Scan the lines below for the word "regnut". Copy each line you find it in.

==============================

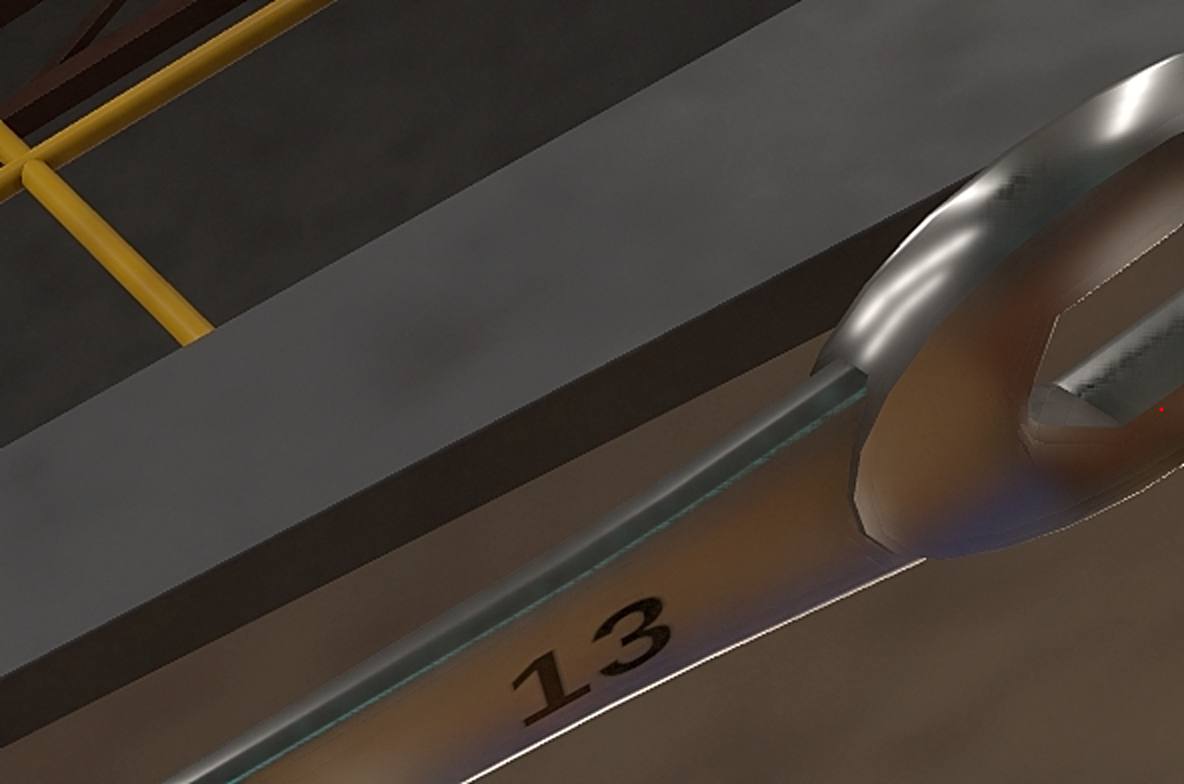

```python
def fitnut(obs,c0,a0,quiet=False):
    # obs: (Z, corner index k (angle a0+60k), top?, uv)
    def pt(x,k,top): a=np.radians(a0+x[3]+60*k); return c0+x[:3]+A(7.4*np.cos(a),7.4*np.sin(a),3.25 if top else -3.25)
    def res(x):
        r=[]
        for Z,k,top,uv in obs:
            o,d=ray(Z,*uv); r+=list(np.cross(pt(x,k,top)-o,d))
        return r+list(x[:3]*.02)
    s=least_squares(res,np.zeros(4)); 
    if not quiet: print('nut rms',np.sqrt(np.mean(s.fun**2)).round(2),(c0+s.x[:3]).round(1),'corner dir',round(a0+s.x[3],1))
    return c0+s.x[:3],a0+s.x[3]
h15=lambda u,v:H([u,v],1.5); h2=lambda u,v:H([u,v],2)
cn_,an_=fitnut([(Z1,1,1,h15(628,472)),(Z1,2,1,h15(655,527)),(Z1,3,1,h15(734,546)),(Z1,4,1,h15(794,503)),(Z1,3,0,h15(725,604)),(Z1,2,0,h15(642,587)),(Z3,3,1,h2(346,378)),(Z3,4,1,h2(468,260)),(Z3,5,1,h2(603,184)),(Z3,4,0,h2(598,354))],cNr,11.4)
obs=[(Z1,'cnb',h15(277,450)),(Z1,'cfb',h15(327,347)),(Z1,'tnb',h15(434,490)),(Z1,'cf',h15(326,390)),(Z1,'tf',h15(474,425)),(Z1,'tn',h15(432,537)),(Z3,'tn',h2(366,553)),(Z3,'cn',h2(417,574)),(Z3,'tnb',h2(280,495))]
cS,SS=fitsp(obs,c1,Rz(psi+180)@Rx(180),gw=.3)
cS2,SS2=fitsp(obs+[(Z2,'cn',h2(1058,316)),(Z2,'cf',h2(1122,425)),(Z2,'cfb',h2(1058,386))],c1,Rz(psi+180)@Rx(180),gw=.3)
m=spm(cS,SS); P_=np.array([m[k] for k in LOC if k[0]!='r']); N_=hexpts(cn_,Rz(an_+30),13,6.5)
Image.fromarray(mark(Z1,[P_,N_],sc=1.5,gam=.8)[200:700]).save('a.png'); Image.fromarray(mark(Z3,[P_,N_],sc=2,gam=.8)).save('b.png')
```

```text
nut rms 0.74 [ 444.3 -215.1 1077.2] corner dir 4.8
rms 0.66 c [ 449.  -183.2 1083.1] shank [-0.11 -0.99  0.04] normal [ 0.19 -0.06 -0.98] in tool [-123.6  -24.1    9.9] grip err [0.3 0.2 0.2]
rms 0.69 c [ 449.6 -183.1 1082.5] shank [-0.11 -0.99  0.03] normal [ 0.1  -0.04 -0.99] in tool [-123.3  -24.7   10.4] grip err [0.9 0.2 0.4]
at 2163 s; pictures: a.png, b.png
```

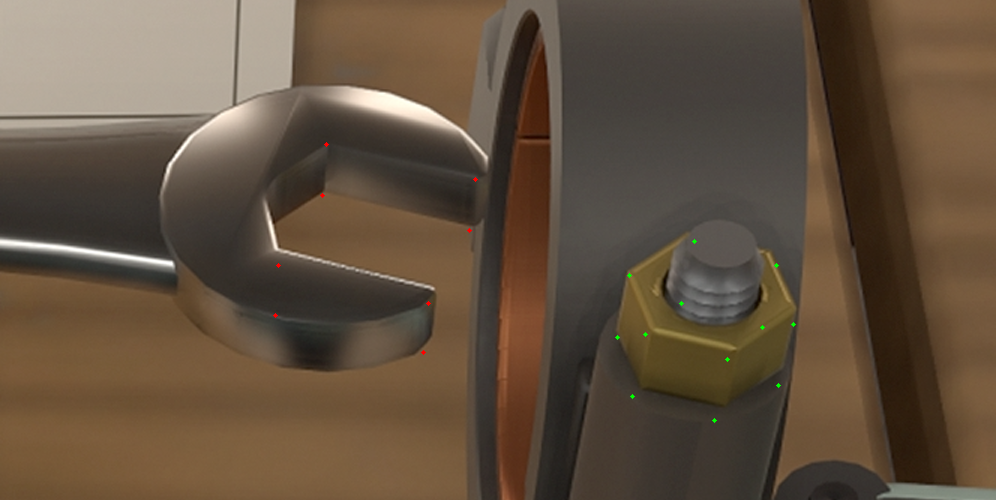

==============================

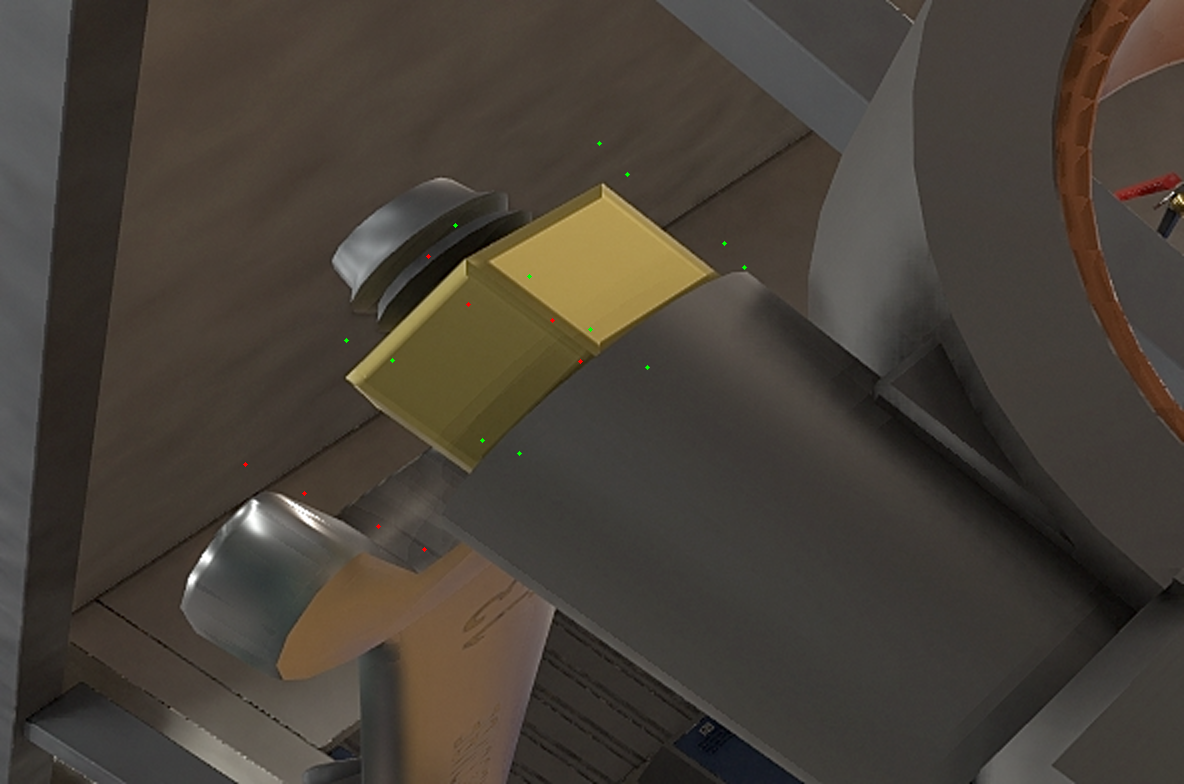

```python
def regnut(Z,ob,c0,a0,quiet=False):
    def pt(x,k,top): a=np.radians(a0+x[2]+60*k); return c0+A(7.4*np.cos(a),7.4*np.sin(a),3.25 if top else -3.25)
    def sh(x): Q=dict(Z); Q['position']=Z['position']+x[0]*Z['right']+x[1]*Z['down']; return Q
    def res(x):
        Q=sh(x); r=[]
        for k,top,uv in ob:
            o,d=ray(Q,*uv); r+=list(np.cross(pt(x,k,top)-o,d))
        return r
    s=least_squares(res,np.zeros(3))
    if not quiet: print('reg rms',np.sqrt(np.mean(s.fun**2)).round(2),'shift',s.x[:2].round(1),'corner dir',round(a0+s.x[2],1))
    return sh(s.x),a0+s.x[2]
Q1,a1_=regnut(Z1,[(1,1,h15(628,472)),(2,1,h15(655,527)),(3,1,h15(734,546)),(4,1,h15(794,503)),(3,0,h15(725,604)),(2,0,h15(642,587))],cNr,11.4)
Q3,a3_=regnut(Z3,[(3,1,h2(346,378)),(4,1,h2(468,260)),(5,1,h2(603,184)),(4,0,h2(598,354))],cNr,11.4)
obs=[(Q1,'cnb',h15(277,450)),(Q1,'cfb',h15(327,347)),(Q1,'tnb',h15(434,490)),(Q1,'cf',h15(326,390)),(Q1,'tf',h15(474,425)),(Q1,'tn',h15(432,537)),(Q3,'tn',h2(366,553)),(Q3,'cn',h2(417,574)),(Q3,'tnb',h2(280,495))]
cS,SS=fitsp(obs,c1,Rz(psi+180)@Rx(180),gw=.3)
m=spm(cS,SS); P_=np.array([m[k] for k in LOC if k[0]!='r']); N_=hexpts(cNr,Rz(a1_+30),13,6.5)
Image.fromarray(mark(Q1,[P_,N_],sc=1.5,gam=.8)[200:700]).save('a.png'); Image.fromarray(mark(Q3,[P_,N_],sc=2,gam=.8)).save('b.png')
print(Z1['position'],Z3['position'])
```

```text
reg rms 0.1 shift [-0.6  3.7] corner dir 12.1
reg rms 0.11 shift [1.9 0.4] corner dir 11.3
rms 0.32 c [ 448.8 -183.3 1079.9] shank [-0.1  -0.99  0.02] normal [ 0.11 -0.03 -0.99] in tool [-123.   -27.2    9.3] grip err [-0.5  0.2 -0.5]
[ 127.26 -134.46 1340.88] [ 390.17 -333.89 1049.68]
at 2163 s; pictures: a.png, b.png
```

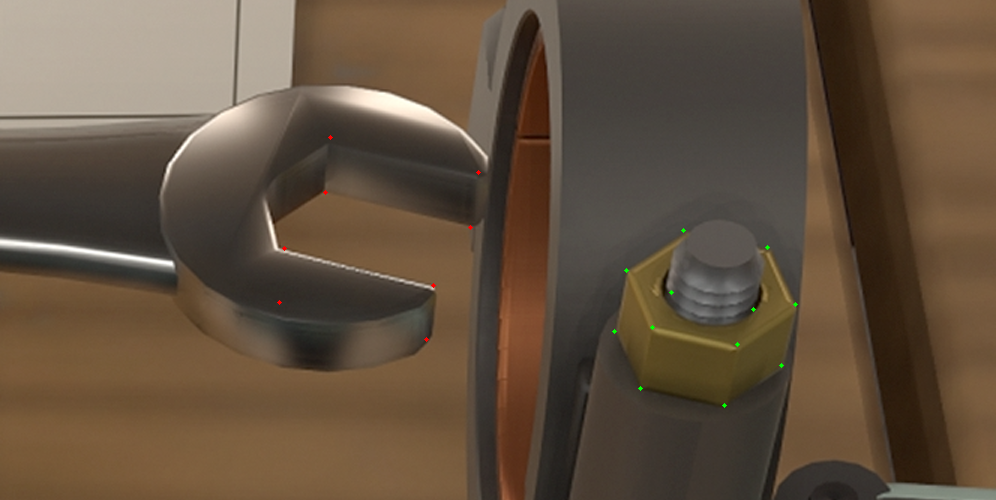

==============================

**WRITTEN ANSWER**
def regnut(Z,ob,c0,a0,quiet=False):
Q1,a1_=regnut(Z1,[(1,1,h15(628,472)),(2,1,h15(655,527)),(3,1,h15(734,546)),(4,1,h15(794,503)),(3,0,h15(725,604)),(2,0,h15(642,587))],cNr,11.4)
Q3,a3_=regnut(Z3,[(3,1,h2(346,378)),(4,1,h2(468,260)),(5,1,h2(603,184)),(4,0,h2(598,354))],cNr,11.4)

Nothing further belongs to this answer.